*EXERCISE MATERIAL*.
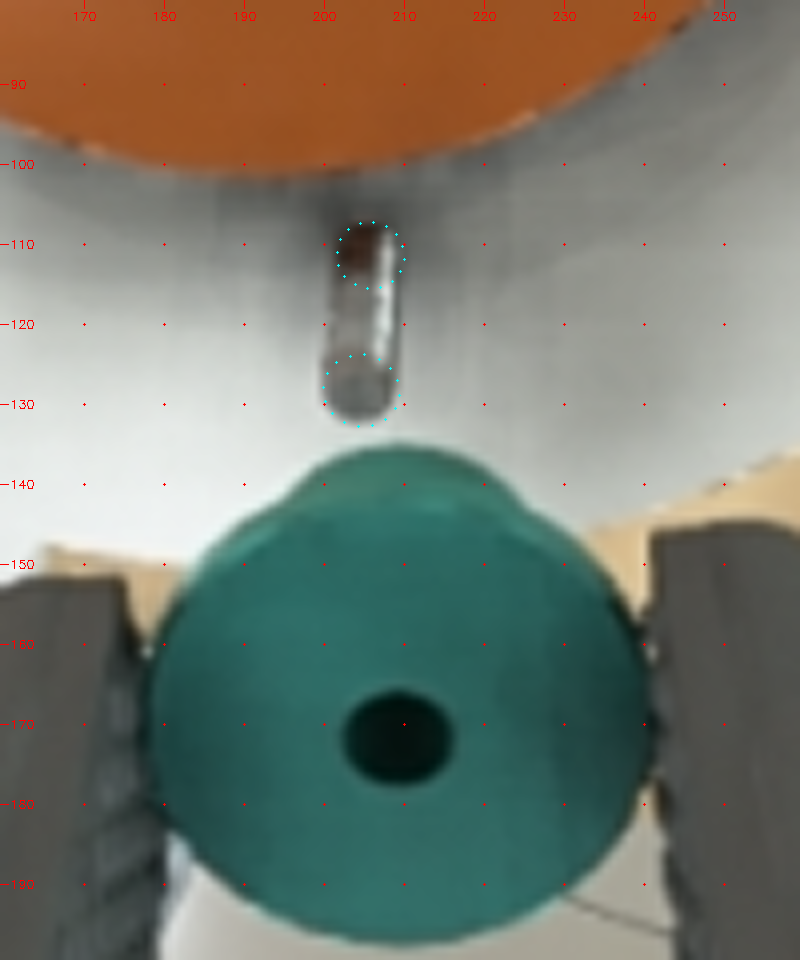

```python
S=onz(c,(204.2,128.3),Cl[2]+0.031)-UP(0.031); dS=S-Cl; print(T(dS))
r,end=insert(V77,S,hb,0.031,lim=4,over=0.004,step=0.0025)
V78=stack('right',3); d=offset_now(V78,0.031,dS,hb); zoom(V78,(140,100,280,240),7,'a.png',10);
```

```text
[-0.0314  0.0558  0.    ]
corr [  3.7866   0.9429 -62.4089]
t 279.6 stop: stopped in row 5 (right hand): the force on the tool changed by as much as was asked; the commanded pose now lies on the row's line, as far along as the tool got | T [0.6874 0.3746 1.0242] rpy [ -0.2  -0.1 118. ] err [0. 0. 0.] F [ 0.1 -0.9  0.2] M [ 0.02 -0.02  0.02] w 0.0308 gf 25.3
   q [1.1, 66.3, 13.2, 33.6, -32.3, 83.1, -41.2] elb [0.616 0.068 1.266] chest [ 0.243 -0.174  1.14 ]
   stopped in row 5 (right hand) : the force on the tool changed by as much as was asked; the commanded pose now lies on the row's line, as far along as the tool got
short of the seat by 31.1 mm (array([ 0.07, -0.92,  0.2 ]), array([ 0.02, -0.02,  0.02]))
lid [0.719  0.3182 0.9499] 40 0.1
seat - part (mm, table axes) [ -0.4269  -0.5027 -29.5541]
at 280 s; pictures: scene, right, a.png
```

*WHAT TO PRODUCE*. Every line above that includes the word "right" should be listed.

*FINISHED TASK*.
V78=stack('right',3); d=offset_now(V78,0.031,dS,hb); zoom(V78,(140,100,280,240),7,'a.png',10);
t 279.6 stop: stopped in row 5 (right hand): the force on the tool changed by as much as was asked; the commanded pose now lies on the row's line, as far along as the tool got | T [0.6874 0.3746 1.0242] rpy [ -0.2  -0.1 118. ] err [0. 0. 0.] F [ 0.1 -0.9  0.2] M [ 0.02 -0.02  0.02] w 0.0308 gf 25.3
   stopped in row 5 (right hand) : the force on the tool changed by as much as was asked; the commanded pose now lies on the row's line, as far along as the tool got
at 280 s; pictures: scene, right, a.png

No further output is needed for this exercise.